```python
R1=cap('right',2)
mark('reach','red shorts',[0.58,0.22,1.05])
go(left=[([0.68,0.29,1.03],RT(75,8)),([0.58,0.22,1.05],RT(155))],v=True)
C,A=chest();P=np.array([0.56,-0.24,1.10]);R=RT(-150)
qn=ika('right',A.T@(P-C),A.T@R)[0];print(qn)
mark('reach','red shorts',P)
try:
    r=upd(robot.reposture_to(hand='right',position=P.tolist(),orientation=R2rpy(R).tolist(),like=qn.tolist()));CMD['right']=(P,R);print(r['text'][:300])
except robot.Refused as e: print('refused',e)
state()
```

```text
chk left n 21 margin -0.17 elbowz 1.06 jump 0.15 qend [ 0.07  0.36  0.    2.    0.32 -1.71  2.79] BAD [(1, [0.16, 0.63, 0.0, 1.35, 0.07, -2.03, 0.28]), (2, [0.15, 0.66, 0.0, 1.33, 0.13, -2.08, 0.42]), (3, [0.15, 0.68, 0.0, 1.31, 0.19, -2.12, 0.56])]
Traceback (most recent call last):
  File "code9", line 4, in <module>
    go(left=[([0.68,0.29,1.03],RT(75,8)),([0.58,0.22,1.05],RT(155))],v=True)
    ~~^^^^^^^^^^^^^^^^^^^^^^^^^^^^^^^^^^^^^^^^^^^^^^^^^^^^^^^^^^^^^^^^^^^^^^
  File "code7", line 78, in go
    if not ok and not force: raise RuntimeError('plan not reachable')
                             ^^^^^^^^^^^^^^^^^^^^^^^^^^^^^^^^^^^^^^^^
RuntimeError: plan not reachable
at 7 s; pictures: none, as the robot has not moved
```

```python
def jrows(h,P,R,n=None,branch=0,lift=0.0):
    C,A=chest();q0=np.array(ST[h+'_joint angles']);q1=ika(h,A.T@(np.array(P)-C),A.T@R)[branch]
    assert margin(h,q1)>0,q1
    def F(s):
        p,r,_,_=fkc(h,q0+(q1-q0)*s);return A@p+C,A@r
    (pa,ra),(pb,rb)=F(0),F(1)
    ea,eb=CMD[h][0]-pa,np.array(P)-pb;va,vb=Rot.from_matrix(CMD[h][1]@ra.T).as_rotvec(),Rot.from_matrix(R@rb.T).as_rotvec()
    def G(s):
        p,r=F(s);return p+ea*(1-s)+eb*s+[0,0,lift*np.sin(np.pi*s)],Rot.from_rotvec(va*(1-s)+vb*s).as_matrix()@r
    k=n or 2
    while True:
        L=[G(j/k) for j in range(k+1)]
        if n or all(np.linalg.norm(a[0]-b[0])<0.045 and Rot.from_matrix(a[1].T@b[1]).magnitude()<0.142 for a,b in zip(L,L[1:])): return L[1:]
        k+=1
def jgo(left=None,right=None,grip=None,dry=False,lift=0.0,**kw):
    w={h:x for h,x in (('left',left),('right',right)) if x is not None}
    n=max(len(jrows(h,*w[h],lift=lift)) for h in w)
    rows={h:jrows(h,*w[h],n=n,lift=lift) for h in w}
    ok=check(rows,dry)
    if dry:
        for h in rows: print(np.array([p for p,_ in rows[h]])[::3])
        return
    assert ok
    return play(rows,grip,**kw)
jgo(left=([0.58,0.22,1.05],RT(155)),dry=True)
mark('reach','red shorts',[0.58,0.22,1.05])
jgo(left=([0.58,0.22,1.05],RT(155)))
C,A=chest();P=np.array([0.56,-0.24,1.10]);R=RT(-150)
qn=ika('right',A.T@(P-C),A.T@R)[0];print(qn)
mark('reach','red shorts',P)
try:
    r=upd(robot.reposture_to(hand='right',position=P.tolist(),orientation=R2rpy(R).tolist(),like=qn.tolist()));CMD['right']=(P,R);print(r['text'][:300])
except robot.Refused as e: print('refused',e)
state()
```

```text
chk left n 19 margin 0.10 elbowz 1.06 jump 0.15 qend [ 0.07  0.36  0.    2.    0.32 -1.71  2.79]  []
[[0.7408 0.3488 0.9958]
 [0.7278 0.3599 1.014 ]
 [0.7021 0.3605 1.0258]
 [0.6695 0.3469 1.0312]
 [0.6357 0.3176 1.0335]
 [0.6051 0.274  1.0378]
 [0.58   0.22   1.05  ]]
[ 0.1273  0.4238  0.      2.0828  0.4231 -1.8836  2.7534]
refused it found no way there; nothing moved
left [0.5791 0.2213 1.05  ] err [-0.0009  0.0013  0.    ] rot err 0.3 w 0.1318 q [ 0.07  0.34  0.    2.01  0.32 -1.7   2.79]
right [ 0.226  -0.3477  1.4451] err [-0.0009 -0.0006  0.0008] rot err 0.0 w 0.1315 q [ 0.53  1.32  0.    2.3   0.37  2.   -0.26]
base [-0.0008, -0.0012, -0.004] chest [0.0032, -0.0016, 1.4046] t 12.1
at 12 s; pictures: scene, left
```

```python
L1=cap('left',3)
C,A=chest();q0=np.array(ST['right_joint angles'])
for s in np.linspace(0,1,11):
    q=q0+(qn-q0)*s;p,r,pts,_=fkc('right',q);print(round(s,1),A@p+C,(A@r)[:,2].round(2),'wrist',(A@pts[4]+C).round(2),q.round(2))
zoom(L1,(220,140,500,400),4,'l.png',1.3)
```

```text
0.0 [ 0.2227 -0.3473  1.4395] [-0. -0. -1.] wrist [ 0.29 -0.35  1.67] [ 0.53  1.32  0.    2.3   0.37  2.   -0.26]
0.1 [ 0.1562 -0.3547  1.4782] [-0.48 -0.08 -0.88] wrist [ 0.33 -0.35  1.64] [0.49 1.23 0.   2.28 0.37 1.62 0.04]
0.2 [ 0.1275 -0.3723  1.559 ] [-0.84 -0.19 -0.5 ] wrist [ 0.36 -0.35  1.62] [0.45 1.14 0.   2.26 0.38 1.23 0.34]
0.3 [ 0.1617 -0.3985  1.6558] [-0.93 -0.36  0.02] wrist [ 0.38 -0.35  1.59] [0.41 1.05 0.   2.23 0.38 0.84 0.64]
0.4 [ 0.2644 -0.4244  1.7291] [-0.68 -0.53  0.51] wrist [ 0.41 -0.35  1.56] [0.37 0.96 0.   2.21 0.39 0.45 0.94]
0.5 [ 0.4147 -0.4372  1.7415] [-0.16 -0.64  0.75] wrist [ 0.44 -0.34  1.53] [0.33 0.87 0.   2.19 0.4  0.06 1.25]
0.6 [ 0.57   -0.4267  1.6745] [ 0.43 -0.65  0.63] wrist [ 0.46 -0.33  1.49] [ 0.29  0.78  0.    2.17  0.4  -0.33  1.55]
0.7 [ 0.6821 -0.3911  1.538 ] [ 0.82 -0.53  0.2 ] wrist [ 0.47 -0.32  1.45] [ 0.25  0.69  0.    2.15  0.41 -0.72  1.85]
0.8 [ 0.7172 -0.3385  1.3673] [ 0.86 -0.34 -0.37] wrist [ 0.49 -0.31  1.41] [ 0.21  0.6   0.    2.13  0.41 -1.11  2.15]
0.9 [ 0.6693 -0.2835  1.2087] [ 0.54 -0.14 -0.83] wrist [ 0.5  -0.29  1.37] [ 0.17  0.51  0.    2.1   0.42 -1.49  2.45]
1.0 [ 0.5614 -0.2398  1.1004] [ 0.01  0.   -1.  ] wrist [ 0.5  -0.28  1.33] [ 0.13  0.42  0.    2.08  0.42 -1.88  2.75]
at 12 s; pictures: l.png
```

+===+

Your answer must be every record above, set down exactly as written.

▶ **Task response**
```python
R1=cap('right',2)
mark('reach','red shorts',[0.58,0.22,1.05])
go(left=[([0.68,0.29,1.03],RT(75,8)),([0.58,0.22,1.05],RT(155))],v=True)
C,A=chest();P=np.array([0.56,-0.24,1.10]);R=RT(-150)
qn=ika('right',A.T@(P-C),A.T@R)[0];print(qn)
mark('reach','red shorts',P)
try:
    r=upd(robot.reposture_to(hand='right',position=P.tolist(),orientation=R2rpy(R).tolist(),like=qn.tolist()));CMD['right']=(P,R);print(r['text'][:300])
except robot.Refused as e: print('refused',e)
state()
```

```text
chk left n 21 margin -0.17 elbowz 1.06 jump 0.15 qend [ 0.07  0.36  0.    2.    0.32 -1.71  2.79] BAD [(1, [0.16, 0.63, 0.0, 1.35, 0.07, -2.03, 0.28]), (2, [0.15, 0.66, 0.0, 1.33, 0.13, -2.08, 0.42]), (3, [0.15, 0.68, 0.0, 1.31, 0.19, -2.12, 0.56])]
Traceback (most recent call last):
  File "code9", line 4, in <module>
    go(left=[([0.68,0.29,1.03],RT(75,8)),([0.58,0.22,1.05],RT(155))],v=True)
    ~~^^^^^^^^^^^^^^^^^^^^^^^^^^^^^^^^^^^^^^^^^^^^^^^^^^^^^^^^^^^^^^^^^^^^^^
  File "code7", line 78, in go
    if not ok and not force: raise RuntimeError('plan not reachable')
                             ^^^^^^^^^^^^^^^^^^^^^^^^^^^^^^^^^^^^^^^^
RuntimeError: plan not reachable
at 7 s; pictures: none, as the robot has not moved
```

```python
def jrows(h,P,R,n=None,branch=0,lift=0.0):
    C,A=chest();q0=np.array(ST[h+'_joint angles']);q1=ika(h,A.T@(np.array(P)-C),A.T@R)[branch]
    assert margin(h,q1)>0,q1
    def F(s):
        p,r,_,_=fkc(h,q0+(q1-q0)*s);return A@p+C,A@r
    (pa,ra),(pb,rb)=F(0),F(1)
    ea,eb=CMD[h][0]-pa,np.array(P)-pb;va,vb=Rot.from_matrix(CMD[h][1]@ra.T).as_rotvec(),Rot.from_matrix(R@rb.T).as_rotvec()
    def G(s):
        p,r=F(s);return p+ea*(1-s)+eb*s+[0,0,lift*np.sin(np.pi*s)],Rot.from_rotvec(va*(1-s)+vb*s).as_matrix()@r
    k=n or 2
    while True:
        L=[G(j/k) for j in range(k+1)]
        if n or all(np.linalg.norm(a[0]-b[0])<0.045 and Rot.from_matrix(a[1].T@b[1]).magnitude()<0.142 for a,b in zip(L,L[1:])): return L[1:]
        k+=1
def jgo(left=None,right=None,grip=None,dry=False,lift=0.0,**kw):
    w={h:x for h,x in (('left',left),('right',right)) if x is not None}
    n=max(len(jrows(h,*w[h],lift=lift)) for h in w)
    rows={h:jrows(h,*w[h],n=n,lift=lift) for h in w}
    ok=check(rows,dry)
    if dry:
        for h in rows: print(np.array([p for p,_ in rows[h]])[::3])
        return
    assert ok
    return play(rows,grip,**kw)
jgo(left=([0.58,0.22,1.05],RT(155)),dry=True)
mark('reach','red shorts',[0.58,0.22,1.05])
jgo(left=([0.58,0.22,1.05],RT(155)))
C,A=chest();P=np.array([0.56,-0.24,1.10]);R=RT(-150)
qn=ika('right',A.T@(P-C),A.T@R)[0];print(qn)
mark('reach','red shorts',P)
try:
    r=upd(robot.reposture_to(hand='right',position=P.tolist(),orientation=R2rpy(R).tolist(),like=qn.tolist()));CMD['right']=(P,R);print(r['text'][:300])
except robot.Refused as e: print('refused',e)
state()
```

```text
chk left n 19 margin 0.10 elbowz 1.06 jump 0.15 qend [ 0.07  0.36  0.    2.    0.32 -1.71  2.79]  []
[[0.7408 0.3488 0.9958]
 [0.7278 0.3599 1.014 ]
 [0.7021 0.3605 1.0258]
 [0.6695 0.3469 1.0312]
 [0.6357 0.3176 1.0335]
 [0.6051 0.274  1.0378]
 [0.58   0.22   1.05  ]]
[ 0.1273  0.4238  0.      2.0828  0.4231 -1.8836  2.7534]
refused it found no way there; nothing moved
left [0.5791 0.2213 1.05  ] err [-0.0009  0.0013  0.    ] rot err 0.3 w 0.1318 q [ 0.07  0.34  0.    2.01  0.32 -1.7   2.79]
right [ 0.226  -0.3477  1.4451] err [-0.0009 -0.0006  0.0008] rot err 0.0 w 0.1315 q [ 0.53  1.32  0.    2.3   0.37  2.   -0.26]
base [-0.0008, -0.0012, -0.004] chest [0.0032, -0.0016, 1.4046] t 12.1
at 12 s; pictures: scene, left
```

```python
L1=cap('left',3)
C,A=chest();q0=np.array(ST['right_joint angles'])
for s in np.linspace(0,1,11):
    q=q0+(qn-q0)*s;p,r,pts,_=fkc('right',q);print(round(s,1),A@p+C,(A@r)[:,2].round(2),'wrist',(A@pts[4]+C).round(2),q.round(2))
zoom(L1,(220,140,500,400),4,'l.png',1.3)
```

```text
0.0 [ 0.2227 -0.3473  1.4395] [-0. -0. -1.] wrist [ 0.29 -0.35  1.67] [ 0.53  1.32  0.    2.3   0.37  2.   -0.26]
0.1 [ 0.1562 -0.3547  1.4782] [-0.48 -0.08 -0.88] wrist [ 0.33 -0.35  1.64] [0.49 1.23 0.   2.28 0.37 1.62 0.04]
0.2 [ 0.1275 -0.3723  1.559 ] [-0.84 -0.19 -0.5 ] wrist [ 0.36 -0.35  1.62] [0.45 1.14 0.   2.26 0.38 1.23 0.34]
0.3 [ 0.1617 -0.3985  1.6558] [-0.93 -0.36  0.02] wrist [ 0.38 -0.35  1.59] [0.41 1.05 0.   2.23 0.38 0.84 0.64]
0.4 [ 0.2644 -0.4244  1.7291] [-0.68 -0.53  0.51] wrist [ 0.41 -0.35  1.56] [0.37 0.96 0.   2.21 0.39 0.45 0.94]
0.5 [ 0.4147 -0.4372  1.7415] [-0.16 -0.64  0.75] wrist [ 0.44 -0.34  1.53] [0.33 0.87 0.   2.19 0.4  0.06 1.25]
0.6 [ 0.57   -0.4267  1.6745] [ 0.43 -0.65  0.63] wrist [ 0.46 -0.33  1.49] [ 0.29  0.78  0.    2.17  0.4  -0.33  1.55]
0.7 [ 0.6821 -0.3911  1.538 ] [ 0.82 -0.53  0.2 ] wrist [ 0.47 -0.32  1.45] [ 0.25  0.69  0.    2.15  0.41 -0.72  1.85]
0.8 [ 0.7172 -0.3385  1.3673] [ 0.86 -0.34 -0.37] wrist [ 0.49 -0.31  1.41] [ 0.21  0.6   0.    2.13  0.41 -1.11  2.15]
0.9 [ 0.6693 -0.2835  1.2087] [ 0.54 -0.14 -0.83] wrist [ 0.5  -0.29  1.37] [ 0.17  0.51  0.    2.1   0.42 -1.49  2.45]
1.0 [ 0.5614 -0.2398  1.1004] [ 0.01  0.   -1.  ] wrist [ 0.5  -0.28  1.33] [ 0.13  0.42  0.    2.08  0.42 -1.88  2.75]
at 12 s; pictures: l.png
```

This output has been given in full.